Why am I in this meeting?

dylan-gillis-KdeqA3aTnBY-unsplash (2).jpg

Why am I in this meeting?

When I sit in a meeting, I keep asking myself why? Why are we here? How does this help us achieve great things? Sometimes I can justify it and see the need, mostly I feel like I am wasting my life.

Here are four questions. Answer them honestly and you will reduce the number of meetings you have and improve the effectiveness of the ones you schedule.

  1. Why are we having this meeting?

  2. Will this help us win?

  3. What is the best process and frequency?

  4. Did we get the outcome we wanted?

1. Why are we having this meeting?

There are some very good reasons for holding meetings, to share information, give direction, solve problems, improve teamwork, the list is long. Unfortunately if you were to ask the people attending the same meeting, why the meeting is being held, more often than not they are likely to either give you different answers or explain that there are many reasons not just one. Both are a recipe for failure.
You absolutely need to know the outcome.
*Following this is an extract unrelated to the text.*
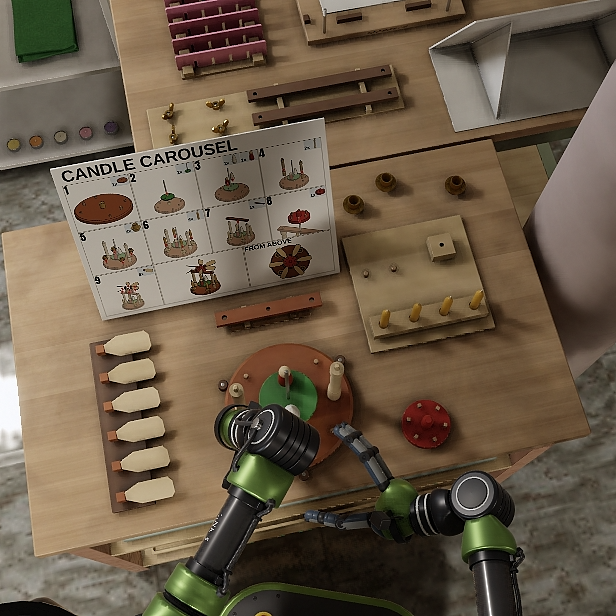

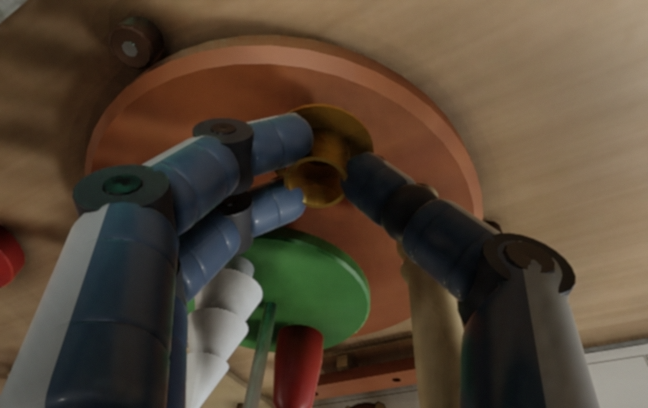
The ‘why’ question is about the actual result expected from the meeting.

Challenge

Answer this question, “what is the #1 reason for this meeting?” If you can’t get down to one single outcome…try again…because the focus will improve everything.

2. Will this help us win?

This is THE question. This is literally a GO/NO GO question. If you can’t put your hand on your heart and honestly say that this meeting is going to help us achieve team goals, then you seriously have to question the need to hold it. If the reason for the meeting has no real relevance to your objective, it is not necessary, it is wasting time and resources, and probably sapping energy levels as well.

Challenge

When someone calls a meeting ask the first two questions:

  • Why are we having this meeting?

  • Will this help us win?

Their answers will tell you pretty quickly whether the meeting is necessary. Have the courage to cancel if the answers don’t stack up, it’s liberating.
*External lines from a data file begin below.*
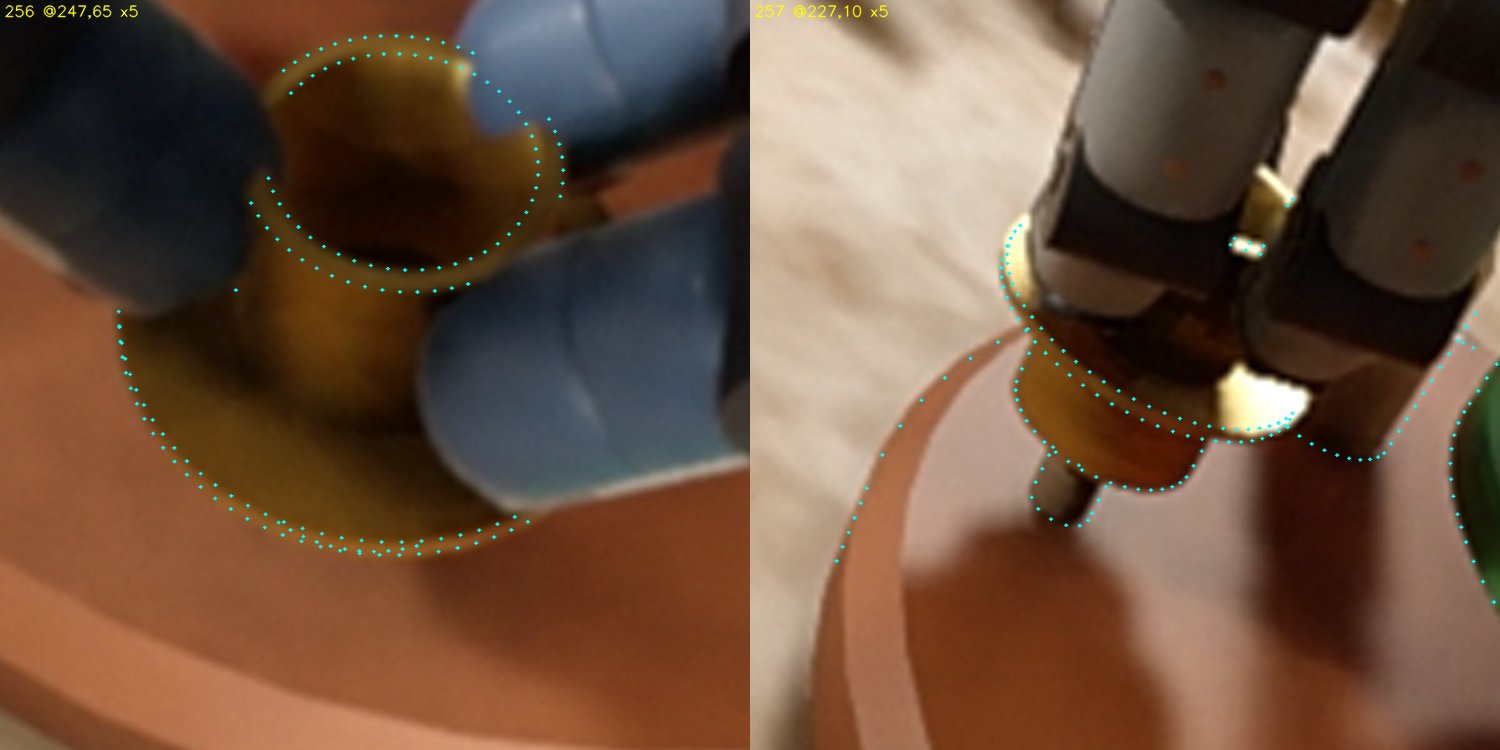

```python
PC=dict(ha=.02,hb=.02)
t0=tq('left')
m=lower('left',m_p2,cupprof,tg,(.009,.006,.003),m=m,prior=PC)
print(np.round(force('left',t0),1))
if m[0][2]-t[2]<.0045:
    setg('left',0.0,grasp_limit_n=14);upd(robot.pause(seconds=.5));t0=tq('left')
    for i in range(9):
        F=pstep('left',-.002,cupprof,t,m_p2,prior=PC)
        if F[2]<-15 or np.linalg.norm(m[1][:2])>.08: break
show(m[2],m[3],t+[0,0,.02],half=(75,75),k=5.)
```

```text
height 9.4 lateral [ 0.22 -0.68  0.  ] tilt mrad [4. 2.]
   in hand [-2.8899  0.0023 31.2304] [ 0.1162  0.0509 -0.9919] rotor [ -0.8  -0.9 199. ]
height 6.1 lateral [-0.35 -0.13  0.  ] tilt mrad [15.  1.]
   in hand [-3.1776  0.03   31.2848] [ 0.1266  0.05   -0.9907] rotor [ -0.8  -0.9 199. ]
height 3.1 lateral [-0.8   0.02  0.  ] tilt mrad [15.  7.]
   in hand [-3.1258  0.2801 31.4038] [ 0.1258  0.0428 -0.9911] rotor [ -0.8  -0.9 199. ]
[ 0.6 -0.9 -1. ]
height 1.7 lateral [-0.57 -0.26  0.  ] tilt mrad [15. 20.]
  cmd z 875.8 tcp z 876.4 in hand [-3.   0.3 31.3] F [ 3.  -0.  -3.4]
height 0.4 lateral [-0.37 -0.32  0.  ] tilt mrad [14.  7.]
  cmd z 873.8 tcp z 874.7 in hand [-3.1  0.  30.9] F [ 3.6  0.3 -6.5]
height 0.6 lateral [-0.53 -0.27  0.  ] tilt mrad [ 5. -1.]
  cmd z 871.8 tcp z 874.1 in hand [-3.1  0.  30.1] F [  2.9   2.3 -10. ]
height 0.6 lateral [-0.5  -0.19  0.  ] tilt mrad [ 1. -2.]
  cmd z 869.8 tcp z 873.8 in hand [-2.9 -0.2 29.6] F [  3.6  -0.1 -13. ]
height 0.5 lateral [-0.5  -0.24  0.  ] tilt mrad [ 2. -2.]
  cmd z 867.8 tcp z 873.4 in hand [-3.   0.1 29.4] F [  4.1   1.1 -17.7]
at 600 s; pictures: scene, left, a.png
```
3. What is the best process and frequency?

This is probably the toughest question to answer first off because invariably it takes time and work to get right. It encompasses finding the best process, the right agenda and the right frequency or cadence for the meeting.

Ultimately the way in which you conduct the meeting has to be designed around the outcome. It should be simple and effective. Key questions to ask are:

  • How long do we need?

  • Who attends?

  • Is it a structured meeting or unstructured? (Innovation and brainstorming meetings are sometimes better with less structure)

  • What’s the Agenda?

  • How often do we need to have this meeting? (Cadence)

The Challenge

Be prepared to work on this. It is not something you can always get right first up. Hence our last question.
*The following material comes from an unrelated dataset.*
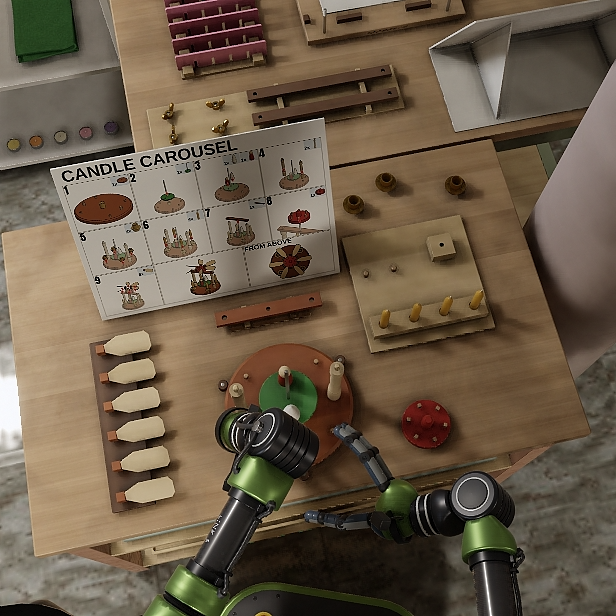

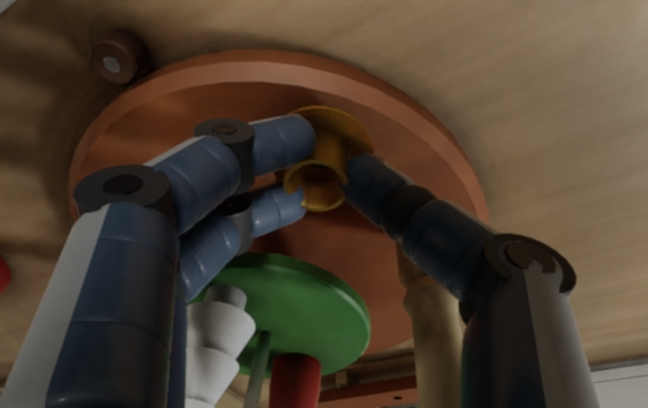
4. Did we get the outcome we wanted?

If at the end of the meeting you come up short, or feel like the meeting itself has not achieved the outcome you expected don’t stress. If you have answered questions 1 and 2 honestly and correctly, it is just the meeting process that needs adjusting.

Challenge:

Take 5 minutes at the end of the meeting to get feedback from the team on 1 question:

How could we improve this meeting?

It might take three or four meetings but eventually you will have a meeting that is extremely effective and delivering the precise outcome you want.

A Final Point

We often talk with our clients about High Return Activity. Regardless of your enterprise, we all have limited time, effort and resources, hence the need to focus what resources we do have, on High Return Activity.

Nothing sucks up resources like meetings. Make sure your meetings deliver a ‘High Return’ for the time invested.